TWO. JOHNNY ODOM AND LAURA ODOM BLEVINS
I spent a long time trying to forget the first eight years of my life. For some it might be easy to shake loose their earliest memories, but not for me. No matter how hard I tried, there was always some reminder of childhood. Today it was seeing my mama’s blue eyes on a baby I was holding for the first time. Over the years there have been other things that took me back, the smells of loam and moss and ferny ground, the taste of ice-cold water. It’s been a while, though, since I saw the mountain outside of memory.

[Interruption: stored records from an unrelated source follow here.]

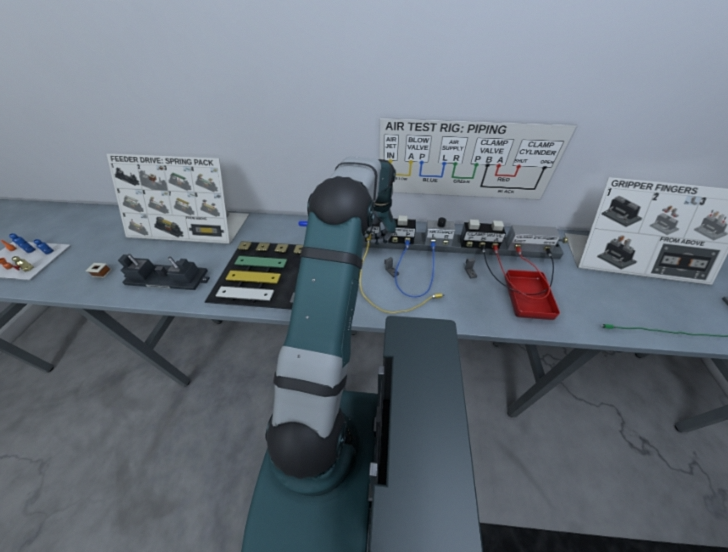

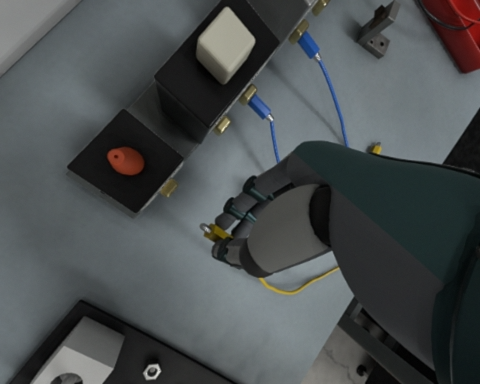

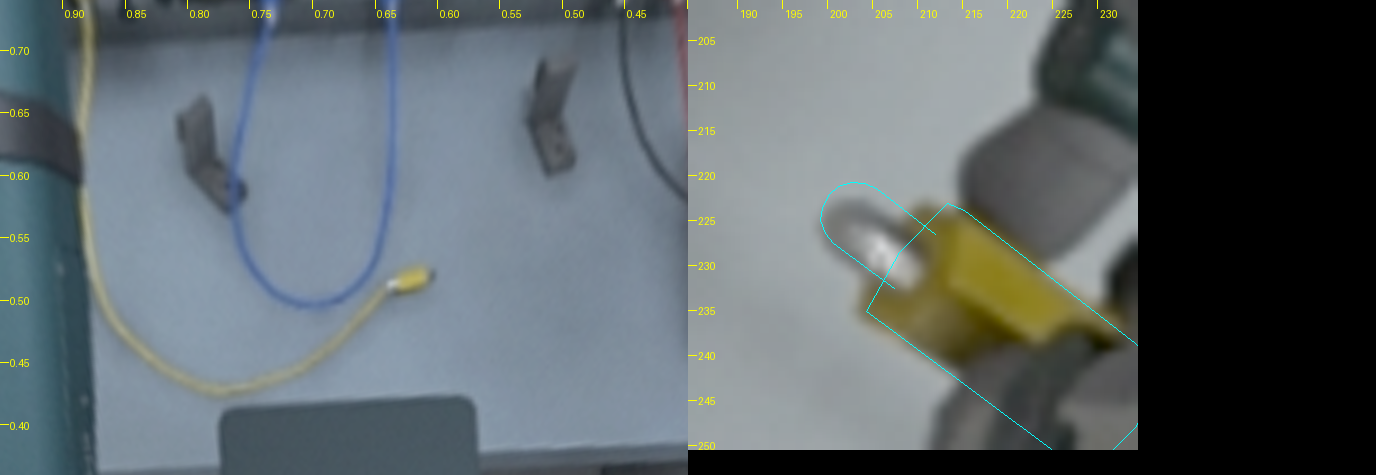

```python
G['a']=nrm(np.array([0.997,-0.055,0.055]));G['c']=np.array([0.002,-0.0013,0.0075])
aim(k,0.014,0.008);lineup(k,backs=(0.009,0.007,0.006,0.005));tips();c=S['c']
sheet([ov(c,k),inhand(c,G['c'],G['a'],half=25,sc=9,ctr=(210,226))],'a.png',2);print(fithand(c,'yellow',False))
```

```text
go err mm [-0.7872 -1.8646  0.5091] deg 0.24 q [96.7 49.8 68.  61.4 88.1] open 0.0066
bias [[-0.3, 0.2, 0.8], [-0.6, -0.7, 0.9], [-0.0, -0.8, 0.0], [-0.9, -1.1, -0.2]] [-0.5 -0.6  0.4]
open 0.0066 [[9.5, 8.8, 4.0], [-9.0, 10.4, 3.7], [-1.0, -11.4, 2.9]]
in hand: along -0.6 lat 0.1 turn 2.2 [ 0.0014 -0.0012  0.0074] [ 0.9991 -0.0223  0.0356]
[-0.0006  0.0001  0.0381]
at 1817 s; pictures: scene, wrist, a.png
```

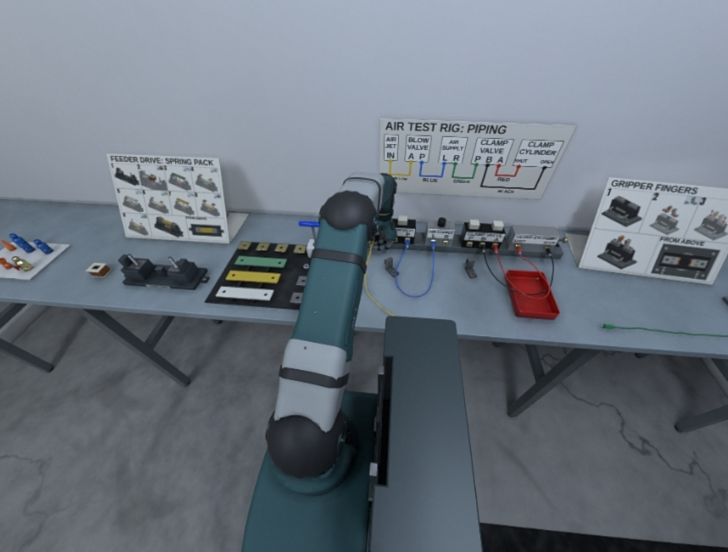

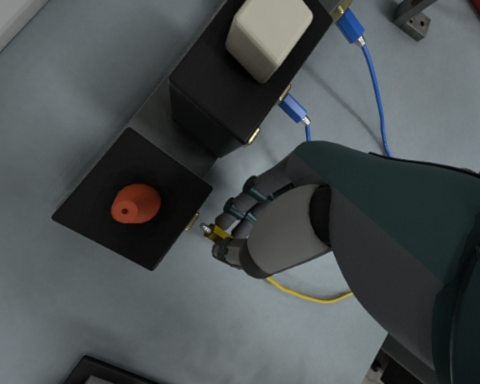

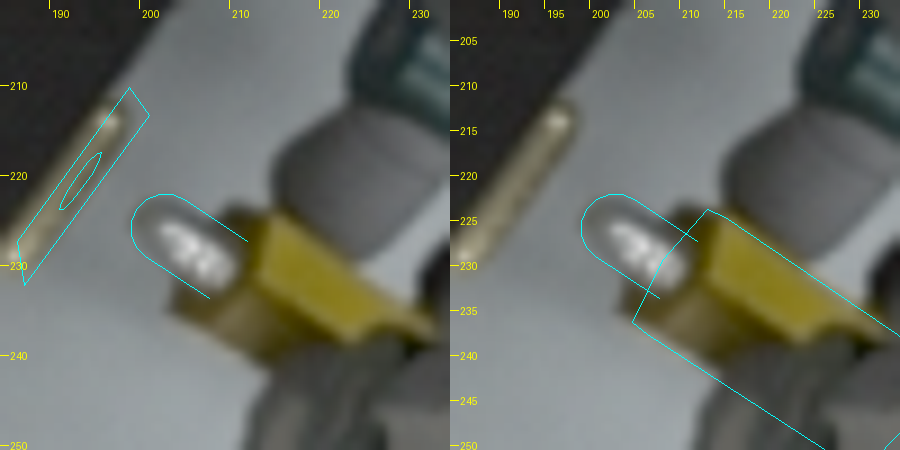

In 1990, when I was fourteen, I went up Bloodroot Mountain again after six years gone. It was a long walk, with Marshall Lunsford behind me and neither one of us saying a word. The mountain looked different than when I was small. A sawmill had carved a bald place in the land and the road was paved where it used to be dirt, but I knew we were getting close when we passed Mr. Barnett’s. His house was nearly buried behind a briar thicket, just a rusty roof with a stub of chimney poking out of the tangled green. The flag was up on his mailbox and the same dented truck parked in the weeds, glinting in what was left of the sun. He was probably too old to drive it anymore. I wondered if he would come out and if he would still know me, but his place was quiet and still.